Душеприказчик Кафки, Макс Брод, нарушил завещание человека, для которого был единственным другом. Он издал не только произведения Кафки, но и его личные письма, дневники, об уничтожении которых писатель просил особенно настойчиво. Милан Кундера обвиняет Брода в предательстве — оговаривая, впрочем, что и сам не смог бы сжечь все, написанное Кафкой, что оставил бы несколько произведений.
Так или иначе, труды Кафки опубликованы (и если сам он смотрел на них как на вздор, то сегодня найдется немало читателей, которые сочтут их бредом), дневники и письма изданы. И благодаря «предательству» Макса Брода мы можем не только погрузиться в патологически причудливые фантазии Франца Кафки, но и со всей ясностью увидеть, что они лишь отражают его душевный мир. Вообще, характерная для Кафки зацикленность на самом себе зачастую кажется неустанным поиском несчастья.

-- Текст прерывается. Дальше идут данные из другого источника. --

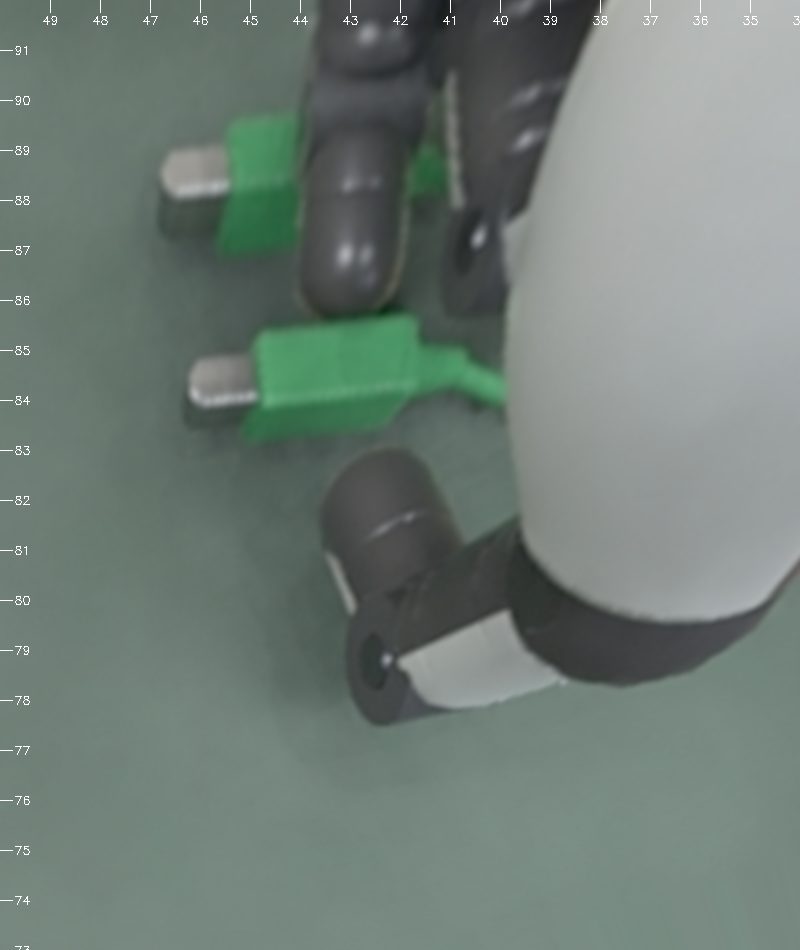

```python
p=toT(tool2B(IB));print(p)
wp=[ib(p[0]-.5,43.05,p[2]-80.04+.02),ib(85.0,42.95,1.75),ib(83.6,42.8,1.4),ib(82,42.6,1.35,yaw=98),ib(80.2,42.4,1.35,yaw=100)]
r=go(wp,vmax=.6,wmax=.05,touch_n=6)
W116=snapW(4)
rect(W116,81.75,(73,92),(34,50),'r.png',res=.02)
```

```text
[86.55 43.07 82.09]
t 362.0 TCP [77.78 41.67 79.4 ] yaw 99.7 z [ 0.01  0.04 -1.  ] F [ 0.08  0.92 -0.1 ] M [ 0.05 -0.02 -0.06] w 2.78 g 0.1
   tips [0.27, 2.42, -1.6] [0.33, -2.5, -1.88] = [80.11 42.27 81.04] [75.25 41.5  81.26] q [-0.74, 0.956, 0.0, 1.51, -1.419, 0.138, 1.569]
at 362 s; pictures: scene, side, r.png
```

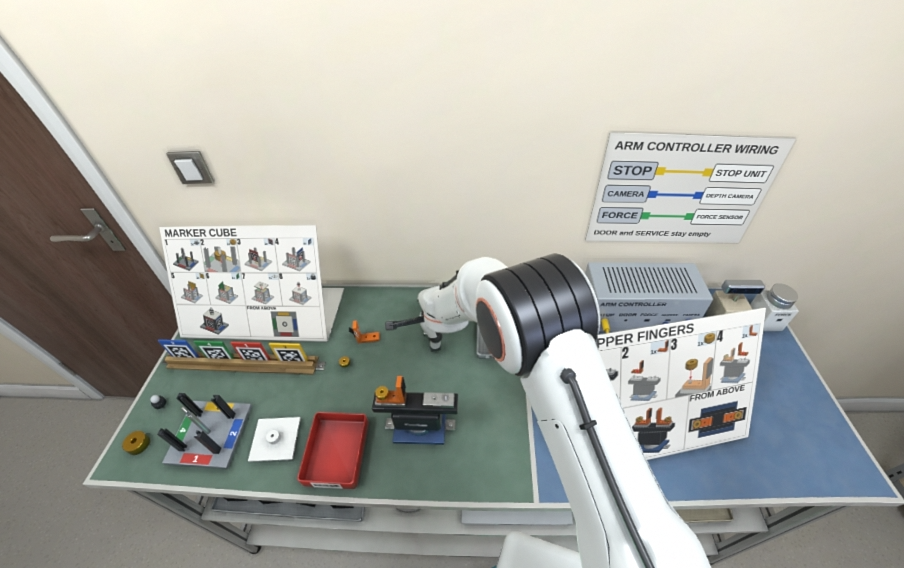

Иногда складывается впечатление, что Кафка находится в коконе собственных переживаний — для него не существует внешних событий. А ведь он появился на свет в то время, когда возникла чешская государственность, родился литературный чешский язык, ставший языком Гашека, Чапека, Кундеры (впрочем, последний уже долгие годы пишет по-французски). Все это прошло мимо Франца Кафки — он писал по-немецки. И даже сегодня находятся люди, для которых становится откровением, что Кафка — не немецкий писатель.
Франц Кафка родился 3 июля 1883 года в Праге — городе, где чехи, немцы и евреи жили бок о бок, но как бы в параллельных мирах, не пересекаясь друг с другом и не интересуясь друг другом. Впрочем, время от времени вспыхивали конфликты, иногда более серьезные, иногда менее — тогда соседи обращали внимание друг на друга, но все затихало, и замкнутость мирков национальных общин восстанавливалась.
А Кафка не вписывался никуда, точнее, он всюду был «не полностью». Немецкий критик Гюнтер Андерс писал: «Как еврей он не был полностью своим в христианском мире. Как индифферентный еврей — а таким он поначалу был — он не был полностью своим среди евреев. Как немецкоязычный — не был полностью своим среди чехов. Как немецкоязычный еврей — не был полностью своим среди богемских немцев. Как богемец — не был полностью австрийцем. Как служащий по страхованию рабочих — не полностью принадлежал к буржуазии. Как бюргерский сын — не полностью относился к рабочим. Но и в канцелярии он не был целиком, ибо чувствовал себя писателем. Но и писателем он не был, ибо отдавал все силы семье». Но и в семье собственных родителей он был чужеродным элементом — и здесь это «не полностью».
Не умея вписаться ни в одно сообщество, Кафка ненавидит Прагу (а может, наоборот: ненависть к Праге мешает ему стать «своим» в этом городе). Он ничего не заимствует из ее традиций и легенд, стремится бежать из нее. Почему такая ненависть? Возможно, потому, что Прага была городом детства Франца, местом, где жила его семья.
И в то же время Франц Кафка сам может служить символом Праги того времени, которую раздирали политические, языковые и культурные противоречия между немецкой, чешской и еврейской составляющими «личности» города. Также и Кафка — в его душе сочетались, жили независимо друг от друга и периодически вступали в конфликт отцовская и материнская линии. С одной стороны, отцовская фамилия, отмеченная «силой, здоровьем, хорошим аппетитом, сильным голосом, даром слова, самодовольством, чувством превосходства над всеми, упорством, остроумием, знанием людей, определенным благородством». С другой — материнская линия Леви, которой присущи «упорство, чувствительность, чувство справедливости, беспокойство». В письме, написанном отцу в 1919 году, которое тот, впрочем, так никогда и не прочитал, он открыто объявляет себя Леви. Кафка ненавидел оба «К» в своей фамилии, которая в переводе с чешского означает «галка». Галка была изображена на вывеске отцовского магазина, и Франц, очевидно, неуютно чувствовал себя в семействе галок — громогласных, уверенных в себе, наглых и хамоватых птиц. А Кафка чувствовал себя хилым, неуклюжим и смешным — возможно, из-за высокого роста, которого всегда стыдился. Впрочем, полностью отождествлять себя с материнским семейством писатель тоже не готов, он оговаривает, что он Леви — но «с некоторой основой Кафки». Опять — «не полностью».
Для Кафки литература стала прежде всего той сферой, куда отцу доступ был закрыт. Это был маленький остров свободы, место, где Франц брал реванш над отцом, где он был независим.